The reaction was carried out in the same manner as in Example 12, except that 75 grams of the mixture having a water content of 5% by weight and a water content of 27.5% by weight were used. The amount of water brought into the reaction system is CH
The total amount of water contained in the P solution (al and the azeotropic composition mixture of tertiary amyl alcohol and water was 20
．． The amount was 64 grams (1147 mmol), which was 13.4 times the molar amount of indole. When the obtained reaction mixture was post-treated in the same manner as in Example 12, the indigo yield was 0.6%, and the indigo yield per hour was 0.1.
%, and as with other comparative examples, when the amount of water brought into the reaction system was large, the yield was low and the production rate was also slow.

Example 13 In Example 4, 6.48 grams (42.7 mmol) of 5-chloroindole was used instead of indole,
The reaction was carried out in the same manner as in Example 4 except that the amount of CHP solution (d3 was changed to 23.78 g (128.1 mmol in terms of cumene hydroperoxide). No water was detected in 5-chloroindole. Therefore, the amount of water brought into the reaction system was 0.085 g (4.7 mmol) including the water contained in the CHP solution (d) and tert-butyl alcohol, and 5
- 0.11 times the molar amount relative to chloroindole
After the reaction, the reaction solution was filtered, washed with a small amount of methanol, and dried under reduced pressure at 50°C to obtain 5,5', an indigo compound corresponding to 5-chloroindole.
-5.40 grams of dichloroindigo were obtained. Prepared 5
- The molar yield of 5,5'-dichloroindigo relative to chloroindole is 76.3%, which is 5.5% per hour.
The yield of '-dichloroindigo was 10.9%.

Example 14 In Example 4, 22.41 grams (170.8 mmol) of 6-methylindole was used instead of indole, and the amount of CHP solution (d) was 95.11 grams (512.4 grams in terms of cumene hydroperoxide). The reaction was carried out in the same manner as in Example 4 except that the amount was changed to (mmol). 6
- No moisture was detected in methylindole. Therefore, the amount of water brought into the reaction system was 0.113 grams (6.3 mmol), including the water contained in the CHP solution (d) and tert-butyl alcohol, and was 0.113 grams (6.3 mmol) relative to 6-methylindole. It was .04 times the molar amount. After the reaction, the reaction solution was filtered, washed with a small amount of methanol, and dried under reduced pressure at 50°C to convert 6°6'-dimethylindigo, an indigo compound corresponding to 6-methylindole, into 16 .77 grams were obtained. The molar yield of 6,6'-dimethylindigo based on the charged 6-methylindole was 68.1%, and the yield of 6,6'-dimethylindigo per hour was 9.7%.

(Effects of the Invention) According to the method of the present invention, indoles having no substituents at the 2- and 3-positions and an organic hydroperoxide are used as catalysts for groups 4, 5 and 6 of the periodic table. In the presence of a metal compound selected from the group consisting of This is an extremely effective method that can produce indigo compounds corresponding to the raw material indoles at a higher yield and reaction rate than the conventional techniques used or when the moisture introduced into the reaction system is not controlled. This is a method for producing indigo.

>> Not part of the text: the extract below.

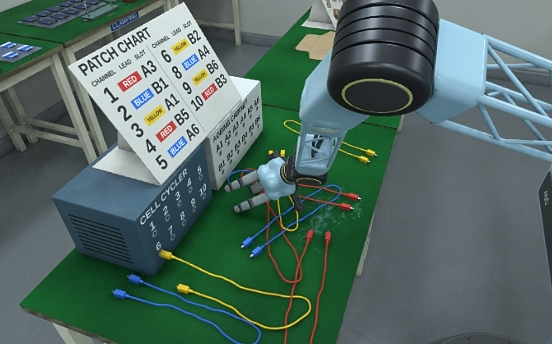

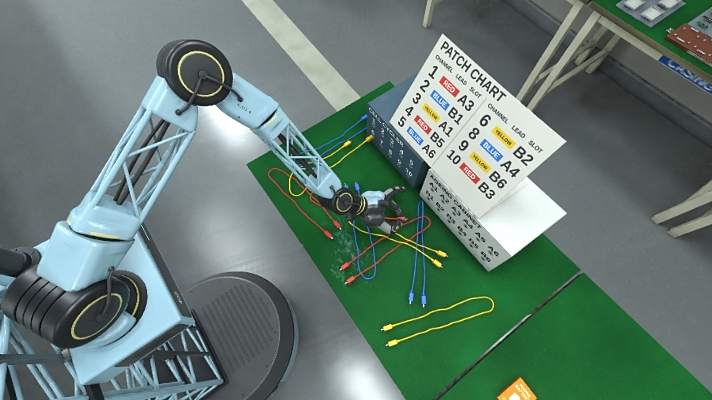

Patent applicant: Mitsui Toatsu Chemical Co., Ltd.

Claims (1)

[Claims] 1) Indoles having no substituents at the 2- and 3-positions and an organic hydroperoxide are used as catalysts for group 4 of the periodic table.
The indoles are reacted in the presence of a metal compound selected from the group consisting of Groups 5 and 6, with the amount of water brought into the reaction system being reduced to 1 mole or less relative to the indoles. Corresponding method for producing indigo species. 2) The method according to claim 1, wherein the reaction is carried out in the presence of a solvent. 3) The method according to claim 2, wherein the solvent is a secondary or tertiary alcohol. 4) The method according to claims 1 to 3, wherein the reaction is carried out in the presence of an additive. 5) The method according to claim 4, wherein the additive is an organic carboxylic acid.